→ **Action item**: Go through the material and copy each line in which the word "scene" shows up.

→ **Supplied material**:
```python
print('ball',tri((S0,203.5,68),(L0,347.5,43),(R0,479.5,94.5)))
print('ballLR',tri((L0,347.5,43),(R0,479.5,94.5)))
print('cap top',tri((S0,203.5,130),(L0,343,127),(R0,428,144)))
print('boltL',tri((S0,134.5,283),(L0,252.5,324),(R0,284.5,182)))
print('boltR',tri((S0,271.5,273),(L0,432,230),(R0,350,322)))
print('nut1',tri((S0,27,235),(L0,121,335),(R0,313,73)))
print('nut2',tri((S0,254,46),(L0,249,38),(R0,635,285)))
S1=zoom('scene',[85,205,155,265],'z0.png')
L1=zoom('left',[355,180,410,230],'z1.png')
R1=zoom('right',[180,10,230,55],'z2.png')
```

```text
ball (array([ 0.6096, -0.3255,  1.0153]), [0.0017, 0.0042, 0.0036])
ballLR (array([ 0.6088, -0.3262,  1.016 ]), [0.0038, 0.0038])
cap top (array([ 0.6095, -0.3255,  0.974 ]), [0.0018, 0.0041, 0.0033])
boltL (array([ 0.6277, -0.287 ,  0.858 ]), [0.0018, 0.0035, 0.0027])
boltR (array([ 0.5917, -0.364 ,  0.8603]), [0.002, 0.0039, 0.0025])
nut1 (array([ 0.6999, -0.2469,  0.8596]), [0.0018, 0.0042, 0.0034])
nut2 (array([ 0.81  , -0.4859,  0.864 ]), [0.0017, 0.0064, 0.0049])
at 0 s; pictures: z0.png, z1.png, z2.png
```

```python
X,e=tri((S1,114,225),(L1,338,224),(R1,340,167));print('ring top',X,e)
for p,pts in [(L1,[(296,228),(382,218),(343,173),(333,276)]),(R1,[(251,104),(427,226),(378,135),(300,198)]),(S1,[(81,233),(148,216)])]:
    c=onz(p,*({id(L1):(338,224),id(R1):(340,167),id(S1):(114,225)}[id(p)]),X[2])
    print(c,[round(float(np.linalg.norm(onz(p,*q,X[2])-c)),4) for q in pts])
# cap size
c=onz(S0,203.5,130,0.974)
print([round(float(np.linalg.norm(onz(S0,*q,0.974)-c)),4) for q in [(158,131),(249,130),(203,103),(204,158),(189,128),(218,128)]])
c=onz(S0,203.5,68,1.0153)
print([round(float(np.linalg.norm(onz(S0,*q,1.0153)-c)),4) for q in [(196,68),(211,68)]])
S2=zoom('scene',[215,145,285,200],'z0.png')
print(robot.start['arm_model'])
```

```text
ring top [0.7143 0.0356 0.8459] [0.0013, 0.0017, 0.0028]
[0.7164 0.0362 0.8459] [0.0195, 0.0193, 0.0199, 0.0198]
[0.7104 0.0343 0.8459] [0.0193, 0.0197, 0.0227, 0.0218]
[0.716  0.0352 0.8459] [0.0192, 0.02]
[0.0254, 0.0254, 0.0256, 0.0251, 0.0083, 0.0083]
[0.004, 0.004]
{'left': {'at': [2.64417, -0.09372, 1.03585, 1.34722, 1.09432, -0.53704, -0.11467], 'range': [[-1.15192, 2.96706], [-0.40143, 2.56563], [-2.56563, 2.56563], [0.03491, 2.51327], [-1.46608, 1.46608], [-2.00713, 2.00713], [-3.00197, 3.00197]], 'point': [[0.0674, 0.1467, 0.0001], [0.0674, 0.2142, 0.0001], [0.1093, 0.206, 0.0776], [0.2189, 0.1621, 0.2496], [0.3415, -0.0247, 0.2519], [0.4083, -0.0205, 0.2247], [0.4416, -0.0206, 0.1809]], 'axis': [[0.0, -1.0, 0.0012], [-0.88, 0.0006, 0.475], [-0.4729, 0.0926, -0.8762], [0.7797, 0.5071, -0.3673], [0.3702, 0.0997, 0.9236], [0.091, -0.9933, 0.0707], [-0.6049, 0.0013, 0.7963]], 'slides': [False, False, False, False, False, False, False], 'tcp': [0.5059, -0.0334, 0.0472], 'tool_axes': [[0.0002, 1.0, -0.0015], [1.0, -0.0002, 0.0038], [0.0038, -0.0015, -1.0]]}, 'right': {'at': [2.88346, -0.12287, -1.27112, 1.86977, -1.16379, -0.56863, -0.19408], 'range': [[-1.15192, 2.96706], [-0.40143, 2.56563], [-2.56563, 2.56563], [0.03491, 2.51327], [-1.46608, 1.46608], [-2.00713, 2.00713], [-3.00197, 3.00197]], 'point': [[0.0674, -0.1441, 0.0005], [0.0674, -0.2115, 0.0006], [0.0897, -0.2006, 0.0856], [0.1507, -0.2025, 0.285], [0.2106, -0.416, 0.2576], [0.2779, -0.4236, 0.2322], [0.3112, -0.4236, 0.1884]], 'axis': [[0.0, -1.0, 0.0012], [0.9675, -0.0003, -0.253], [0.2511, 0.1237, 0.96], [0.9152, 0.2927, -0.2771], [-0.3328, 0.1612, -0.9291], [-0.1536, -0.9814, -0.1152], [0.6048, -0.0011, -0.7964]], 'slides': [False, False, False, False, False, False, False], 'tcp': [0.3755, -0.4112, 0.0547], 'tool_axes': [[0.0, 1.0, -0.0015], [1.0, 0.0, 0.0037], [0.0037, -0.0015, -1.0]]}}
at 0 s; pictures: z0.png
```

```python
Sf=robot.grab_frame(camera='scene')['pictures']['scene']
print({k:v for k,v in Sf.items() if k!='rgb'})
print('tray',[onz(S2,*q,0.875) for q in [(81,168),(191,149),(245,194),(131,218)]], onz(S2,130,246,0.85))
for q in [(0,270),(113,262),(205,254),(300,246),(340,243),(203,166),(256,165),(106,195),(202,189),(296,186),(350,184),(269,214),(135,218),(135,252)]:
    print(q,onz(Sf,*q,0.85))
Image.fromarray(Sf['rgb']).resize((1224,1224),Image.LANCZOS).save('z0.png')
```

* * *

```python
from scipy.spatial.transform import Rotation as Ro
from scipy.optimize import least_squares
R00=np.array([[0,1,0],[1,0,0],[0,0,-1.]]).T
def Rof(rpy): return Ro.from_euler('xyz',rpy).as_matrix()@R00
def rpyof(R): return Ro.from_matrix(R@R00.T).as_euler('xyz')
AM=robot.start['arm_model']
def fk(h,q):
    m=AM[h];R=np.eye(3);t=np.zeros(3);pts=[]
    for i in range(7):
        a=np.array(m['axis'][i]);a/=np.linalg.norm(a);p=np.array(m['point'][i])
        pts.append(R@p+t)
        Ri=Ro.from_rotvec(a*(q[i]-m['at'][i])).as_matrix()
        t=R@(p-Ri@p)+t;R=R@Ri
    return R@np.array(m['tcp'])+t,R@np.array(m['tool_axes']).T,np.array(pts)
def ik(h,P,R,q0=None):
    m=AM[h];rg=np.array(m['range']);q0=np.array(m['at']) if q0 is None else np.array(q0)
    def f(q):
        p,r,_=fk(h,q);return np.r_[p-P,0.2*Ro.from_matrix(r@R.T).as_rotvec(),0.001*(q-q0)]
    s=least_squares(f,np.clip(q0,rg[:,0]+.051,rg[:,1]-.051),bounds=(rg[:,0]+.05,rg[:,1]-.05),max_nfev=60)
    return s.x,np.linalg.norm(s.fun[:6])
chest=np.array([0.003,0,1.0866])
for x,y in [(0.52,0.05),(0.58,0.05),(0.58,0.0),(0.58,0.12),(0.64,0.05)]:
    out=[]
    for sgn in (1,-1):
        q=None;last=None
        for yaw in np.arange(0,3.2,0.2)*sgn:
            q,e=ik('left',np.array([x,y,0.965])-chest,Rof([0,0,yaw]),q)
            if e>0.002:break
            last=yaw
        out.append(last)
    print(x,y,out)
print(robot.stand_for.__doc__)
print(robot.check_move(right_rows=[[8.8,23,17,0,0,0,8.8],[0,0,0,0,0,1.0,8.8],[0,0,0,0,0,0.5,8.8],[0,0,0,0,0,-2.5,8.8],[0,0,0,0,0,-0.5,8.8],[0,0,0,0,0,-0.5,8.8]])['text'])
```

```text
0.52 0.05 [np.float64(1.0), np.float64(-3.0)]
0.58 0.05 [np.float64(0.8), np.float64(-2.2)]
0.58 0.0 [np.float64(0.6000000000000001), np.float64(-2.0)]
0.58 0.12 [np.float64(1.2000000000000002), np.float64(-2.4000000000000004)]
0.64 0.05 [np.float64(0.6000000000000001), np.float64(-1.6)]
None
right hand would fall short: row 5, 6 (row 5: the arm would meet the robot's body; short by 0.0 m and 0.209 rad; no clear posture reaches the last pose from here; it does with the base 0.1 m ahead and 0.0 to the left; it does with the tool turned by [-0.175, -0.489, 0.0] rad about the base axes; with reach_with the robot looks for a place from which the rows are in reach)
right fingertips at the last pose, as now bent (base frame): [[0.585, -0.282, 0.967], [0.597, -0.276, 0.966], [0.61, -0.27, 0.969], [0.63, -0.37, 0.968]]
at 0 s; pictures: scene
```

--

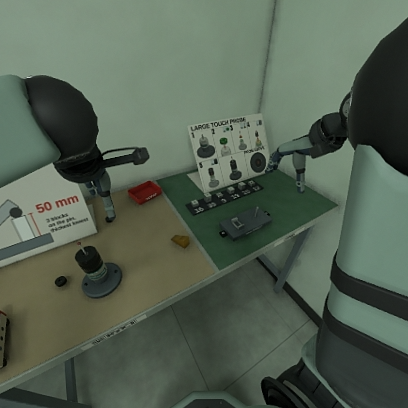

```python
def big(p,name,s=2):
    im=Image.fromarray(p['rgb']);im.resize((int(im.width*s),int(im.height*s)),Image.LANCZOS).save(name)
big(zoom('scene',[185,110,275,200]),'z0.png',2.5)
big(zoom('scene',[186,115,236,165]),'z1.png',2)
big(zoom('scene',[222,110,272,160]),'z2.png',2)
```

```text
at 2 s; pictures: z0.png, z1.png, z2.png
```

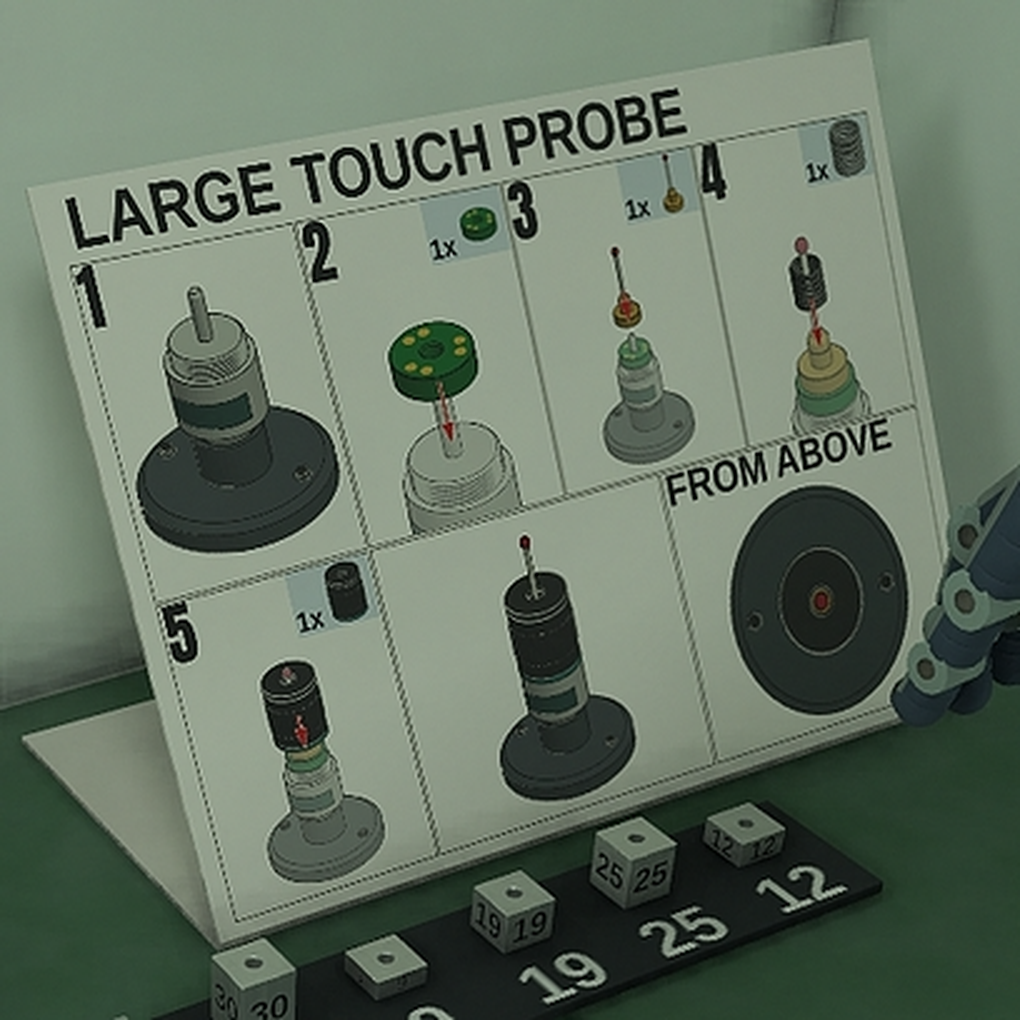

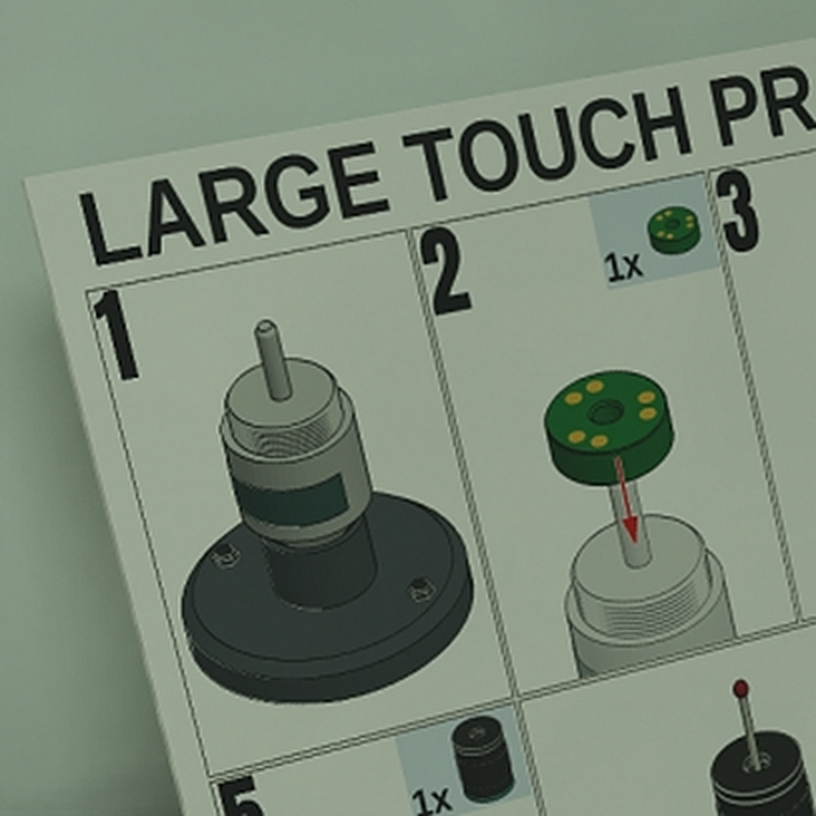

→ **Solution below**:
S1=zoom('scene',[85,205,155,265],'z0.png')
S2=zoom('scene',[215,145,285,200],'z0.png')
Sf=robot.grab_frame(camera='scene')['pictures']['scene']
at 0 s; pictures: scene
big(zoom('scene',[185,110,275,200]),'z0.png',2.5)
big(zoom('scene',[186,115,236,165]),'z1.png',2)
big(zoom('scene',[222,110,272,160]),'z2.png',2)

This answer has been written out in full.